The story of how apes (and humans) lost their tails!
How a ‘jumping gene’ caused apes (and humans) to quit monkeying around and ditch their tails.
You may have noticed that most animals have tails.
There are a few exceptions, like gorillas, chimps, orangutans, and humans!
This is kind of weird because other primates definitely have tails.
And you’re probably not alone if you’ve ever jealously watched a monkey swing from tree to tree with the assistance of their tail.
The fossil record tells us that we (apes) lost that 5th appendage approximately 25 million years ago.
And this likely coincided with when we switched from living in an arboreal habitat (trees) to one a little closer to terra firma (the ground).
Evolutionarily, this makes sense!
Why waste energy maintaining something you don’t use very often?

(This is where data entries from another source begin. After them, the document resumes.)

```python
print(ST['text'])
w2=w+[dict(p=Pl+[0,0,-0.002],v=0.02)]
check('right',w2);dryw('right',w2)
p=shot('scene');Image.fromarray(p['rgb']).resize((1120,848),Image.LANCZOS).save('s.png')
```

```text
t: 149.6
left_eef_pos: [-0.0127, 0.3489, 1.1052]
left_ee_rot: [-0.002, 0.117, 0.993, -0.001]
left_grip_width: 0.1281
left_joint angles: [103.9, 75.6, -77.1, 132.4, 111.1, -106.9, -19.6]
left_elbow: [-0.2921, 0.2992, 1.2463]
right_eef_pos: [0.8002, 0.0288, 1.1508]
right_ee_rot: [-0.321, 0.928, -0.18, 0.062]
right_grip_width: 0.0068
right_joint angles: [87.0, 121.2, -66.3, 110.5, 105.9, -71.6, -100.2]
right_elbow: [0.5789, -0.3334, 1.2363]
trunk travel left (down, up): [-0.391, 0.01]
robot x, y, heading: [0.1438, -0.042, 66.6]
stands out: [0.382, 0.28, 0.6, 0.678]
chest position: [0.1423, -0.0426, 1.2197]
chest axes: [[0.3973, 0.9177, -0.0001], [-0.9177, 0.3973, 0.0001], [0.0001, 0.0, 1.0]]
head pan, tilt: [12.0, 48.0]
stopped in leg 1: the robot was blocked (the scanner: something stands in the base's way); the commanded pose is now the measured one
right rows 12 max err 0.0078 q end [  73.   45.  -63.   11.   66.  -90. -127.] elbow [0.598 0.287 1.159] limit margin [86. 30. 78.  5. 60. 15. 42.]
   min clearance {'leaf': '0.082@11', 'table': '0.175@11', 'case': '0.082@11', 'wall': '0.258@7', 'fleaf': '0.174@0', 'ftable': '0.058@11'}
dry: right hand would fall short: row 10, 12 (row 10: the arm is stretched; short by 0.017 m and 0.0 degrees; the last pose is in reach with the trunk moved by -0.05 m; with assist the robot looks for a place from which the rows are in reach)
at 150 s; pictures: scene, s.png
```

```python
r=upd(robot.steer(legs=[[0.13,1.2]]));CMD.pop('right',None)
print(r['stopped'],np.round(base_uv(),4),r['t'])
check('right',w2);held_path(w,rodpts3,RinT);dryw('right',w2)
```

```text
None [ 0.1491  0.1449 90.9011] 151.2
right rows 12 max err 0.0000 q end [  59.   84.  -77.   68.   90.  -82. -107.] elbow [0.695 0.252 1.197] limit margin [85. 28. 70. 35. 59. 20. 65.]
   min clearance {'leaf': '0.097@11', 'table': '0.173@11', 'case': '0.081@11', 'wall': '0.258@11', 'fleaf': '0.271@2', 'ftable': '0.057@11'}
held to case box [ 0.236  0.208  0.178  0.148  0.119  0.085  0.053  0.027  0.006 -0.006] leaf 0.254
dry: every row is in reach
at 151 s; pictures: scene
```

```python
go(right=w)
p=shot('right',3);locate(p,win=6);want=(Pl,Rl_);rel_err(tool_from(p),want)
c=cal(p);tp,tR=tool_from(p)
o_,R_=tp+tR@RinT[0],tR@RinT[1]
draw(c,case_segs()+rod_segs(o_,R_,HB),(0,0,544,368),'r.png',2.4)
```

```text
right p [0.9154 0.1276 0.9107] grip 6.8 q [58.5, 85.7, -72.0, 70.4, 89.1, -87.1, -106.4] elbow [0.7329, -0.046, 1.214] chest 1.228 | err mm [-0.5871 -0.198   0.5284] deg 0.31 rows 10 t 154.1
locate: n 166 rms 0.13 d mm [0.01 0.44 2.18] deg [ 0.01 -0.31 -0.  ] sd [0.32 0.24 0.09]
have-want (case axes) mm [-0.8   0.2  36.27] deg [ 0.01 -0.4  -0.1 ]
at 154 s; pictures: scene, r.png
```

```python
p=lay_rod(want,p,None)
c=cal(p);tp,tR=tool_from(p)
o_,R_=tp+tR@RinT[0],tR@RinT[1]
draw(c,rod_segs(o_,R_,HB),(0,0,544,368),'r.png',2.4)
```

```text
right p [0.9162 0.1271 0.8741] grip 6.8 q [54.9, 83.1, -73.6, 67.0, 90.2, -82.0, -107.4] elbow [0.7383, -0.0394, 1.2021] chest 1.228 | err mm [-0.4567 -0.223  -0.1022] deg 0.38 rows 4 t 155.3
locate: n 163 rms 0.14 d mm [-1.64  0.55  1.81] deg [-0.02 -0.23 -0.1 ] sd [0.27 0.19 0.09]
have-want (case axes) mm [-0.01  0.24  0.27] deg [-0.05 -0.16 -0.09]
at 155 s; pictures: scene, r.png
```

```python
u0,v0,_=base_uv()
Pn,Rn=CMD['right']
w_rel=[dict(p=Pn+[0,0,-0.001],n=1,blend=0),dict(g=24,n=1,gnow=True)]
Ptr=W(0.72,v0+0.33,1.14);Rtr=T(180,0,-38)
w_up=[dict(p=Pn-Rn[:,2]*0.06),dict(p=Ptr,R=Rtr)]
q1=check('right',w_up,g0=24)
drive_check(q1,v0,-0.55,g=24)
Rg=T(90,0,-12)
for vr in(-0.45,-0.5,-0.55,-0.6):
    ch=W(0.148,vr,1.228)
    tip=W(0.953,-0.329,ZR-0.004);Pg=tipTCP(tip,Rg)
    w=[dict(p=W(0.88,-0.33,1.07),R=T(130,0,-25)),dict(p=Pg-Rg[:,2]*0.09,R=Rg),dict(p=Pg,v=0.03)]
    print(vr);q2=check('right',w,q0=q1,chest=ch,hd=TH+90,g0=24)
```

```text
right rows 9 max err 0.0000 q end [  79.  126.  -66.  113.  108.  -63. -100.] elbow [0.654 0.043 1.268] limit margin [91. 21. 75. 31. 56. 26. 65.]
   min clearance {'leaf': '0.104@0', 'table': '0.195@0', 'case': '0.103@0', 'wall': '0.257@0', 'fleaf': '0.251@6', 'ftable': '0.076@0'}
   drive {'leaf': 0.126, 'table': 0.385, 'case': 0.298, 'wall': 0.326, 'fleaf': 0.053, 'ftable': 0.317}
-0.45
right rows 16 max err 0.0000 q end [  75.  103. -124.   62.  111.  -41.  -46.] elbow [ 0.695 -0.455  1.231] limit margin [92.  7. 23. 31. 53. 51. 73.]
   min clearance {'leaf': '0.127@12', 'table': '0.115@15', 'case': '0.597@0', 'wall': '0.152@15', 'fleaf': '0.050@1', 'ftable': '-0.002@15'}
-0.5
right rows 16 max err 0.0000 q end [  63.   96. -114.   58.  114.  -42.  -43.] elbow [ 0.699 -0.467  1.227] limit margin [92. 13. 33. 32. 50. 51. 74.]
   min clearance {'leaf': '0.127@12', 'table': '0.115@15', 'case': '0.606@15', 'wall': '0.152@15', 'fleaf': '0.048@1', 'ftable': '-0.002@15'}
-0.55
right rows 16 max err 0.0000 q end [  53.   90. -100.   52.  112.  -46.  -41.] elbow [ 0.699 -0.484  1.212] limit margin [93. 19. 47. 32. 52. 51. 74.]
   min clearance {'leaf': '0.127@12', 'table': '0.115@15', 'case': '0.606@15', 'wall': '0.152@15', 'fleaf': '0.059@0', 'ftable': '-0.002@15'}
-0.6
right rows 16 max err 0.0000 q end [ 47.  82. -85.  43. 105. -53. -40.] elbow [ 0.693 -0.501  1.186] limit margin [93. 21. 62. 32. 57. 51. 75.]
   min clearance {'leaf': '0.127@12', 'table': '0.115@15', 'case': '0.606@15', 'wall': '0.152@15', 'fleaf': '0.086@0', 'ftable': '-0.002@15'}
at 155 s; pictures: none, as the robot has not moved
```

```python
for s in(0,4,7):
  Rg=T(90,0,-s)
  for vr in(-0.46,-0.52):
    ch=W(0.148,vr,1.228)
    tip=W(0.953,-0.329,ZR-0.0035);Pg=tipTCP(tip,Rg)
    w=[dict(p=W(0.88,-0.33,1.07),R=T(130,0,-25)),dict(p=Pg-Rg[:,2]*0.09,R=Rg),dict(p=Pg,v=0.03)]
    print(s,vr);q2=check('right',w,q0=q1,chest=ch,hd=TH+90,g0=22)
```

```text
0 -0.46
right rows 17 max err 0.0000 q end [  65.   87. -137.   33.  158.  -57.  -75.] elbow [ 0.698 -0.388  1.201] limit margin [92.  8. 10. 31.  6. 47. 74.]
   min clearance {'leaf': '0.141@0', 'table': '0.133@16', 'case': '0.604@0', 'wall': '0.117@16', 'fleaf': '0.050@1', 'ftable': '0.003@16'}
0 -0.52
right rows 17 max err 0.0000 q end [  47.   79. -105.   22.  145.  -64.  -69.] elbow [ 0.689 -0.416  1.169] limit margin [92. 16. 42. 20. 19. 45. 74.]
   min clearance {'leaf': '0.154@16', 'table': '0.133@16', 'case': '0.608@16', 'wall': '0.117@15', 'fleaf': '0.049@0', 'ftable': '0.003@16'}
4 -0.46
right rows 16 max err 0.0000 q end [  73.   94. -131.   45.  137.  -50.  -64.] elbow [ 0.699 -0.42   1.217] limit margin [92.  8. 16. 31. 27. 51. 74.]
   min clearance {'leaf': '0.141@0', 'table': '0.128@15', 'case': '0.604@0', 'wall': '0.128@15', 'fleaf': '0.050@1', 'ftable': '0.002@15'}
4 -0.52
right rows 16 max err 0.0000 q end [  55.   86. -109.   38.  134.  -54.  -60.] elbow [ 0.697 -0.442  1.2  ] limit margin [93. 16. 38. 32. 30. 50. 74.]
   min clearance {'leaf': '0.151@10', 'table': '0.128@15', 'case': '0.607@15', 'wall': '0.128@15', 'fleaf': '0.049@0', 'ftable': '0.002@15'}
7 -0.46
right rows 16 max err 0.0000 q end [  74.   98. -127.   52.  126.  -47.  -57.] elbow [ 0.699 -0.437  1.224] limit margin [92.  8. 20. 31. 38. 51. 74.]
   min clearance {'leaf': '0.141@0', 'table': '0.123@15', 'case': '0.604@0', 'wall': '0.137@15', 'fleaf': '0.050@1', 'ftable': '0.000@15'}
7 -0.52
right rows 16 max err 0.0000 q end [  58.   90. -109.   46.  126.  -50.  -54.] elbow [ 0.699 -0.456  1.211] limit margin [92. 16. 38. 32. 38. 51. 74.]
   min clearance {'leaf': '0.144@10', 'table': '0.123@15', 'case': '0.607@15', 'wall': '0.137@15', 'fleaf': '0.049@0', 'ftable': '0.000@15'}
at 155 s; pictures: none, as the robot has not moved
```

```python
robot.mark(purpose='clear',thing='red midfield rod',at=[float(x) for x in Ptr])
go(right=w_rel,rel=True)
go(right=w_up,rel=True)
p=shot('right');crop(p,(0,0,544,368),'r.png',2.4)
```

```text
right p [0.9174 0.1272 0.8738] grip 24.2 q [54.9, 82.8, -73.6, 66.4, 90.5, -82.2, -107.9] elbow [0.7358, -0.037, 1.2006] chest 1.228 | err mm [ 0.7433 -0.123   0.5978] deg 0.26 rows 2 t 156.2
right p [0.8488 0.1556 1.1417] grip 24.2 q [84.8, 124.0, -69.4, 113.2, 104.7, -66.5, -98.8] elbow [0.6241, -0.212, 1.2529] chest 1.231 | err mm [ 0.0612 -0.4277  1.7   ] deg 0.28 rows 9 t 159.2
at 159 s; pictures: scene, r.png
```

And that’s exactly how evolution by natural selection happens sometimes…if you don’t use it, you lose it!
But the physical disappearance of a tail also requires changes on the molecular level.
While previous work has implicated around 100 genes in tail development, we weren’t totally certain how tail-loss occurred in apes.
However, an accident reminded Boa Xia, first author on today’s paper, that humans still have a little nubbin’ where our tails used to be.
So, he set out to figure out why we (and other apes) only have a tail bone and not the full blown thing!
In the figure above you can see this displayed in A) which provides an overview of the presence or absence of tails in the primate family tree.
But Xia’s big discovery came when he looked at a gene, TBXT, in a genome browser (B) and he noticed that Apes have an extra sequence between exons 6 and 7 that monkeys don’t have!
This sequence was a primate specific Alu element.
Alu’s are little bits of DNA that were left behind by ancient retroviruses as they jumped in and out of our genomes.
We have about a million of these sprinkled throughout our genes and they are the most common ‘transposable element’ found in the primate genome.
They’re broadly implicated in promoting evolutionary change and the Alu element, AluY, in TBXT is no exception!
It appears that AluY collaborates with another primate Alu element, AluSx1, that’s conserved in all primates.
Panel C shows how this works:
AluY and AluSx1 bind to form a loop that excludes exon 6 during splicing and this creates a TBXT transcript that’s sometimes a bit shorter in Apes.
This exon skip liberated us from our tails!
Experiments in the paper show that removal of exon 6 in one copy of TBXT produces a range of tail lengths in mice, and with a little genetic tweaking of the other copy, the authors could produce mice that no longer had tails!
But complete removal of exon 6 in both copies of TBXT caused lethal spinal cord defects, underscoring the delicate nature of tail-loss evolution.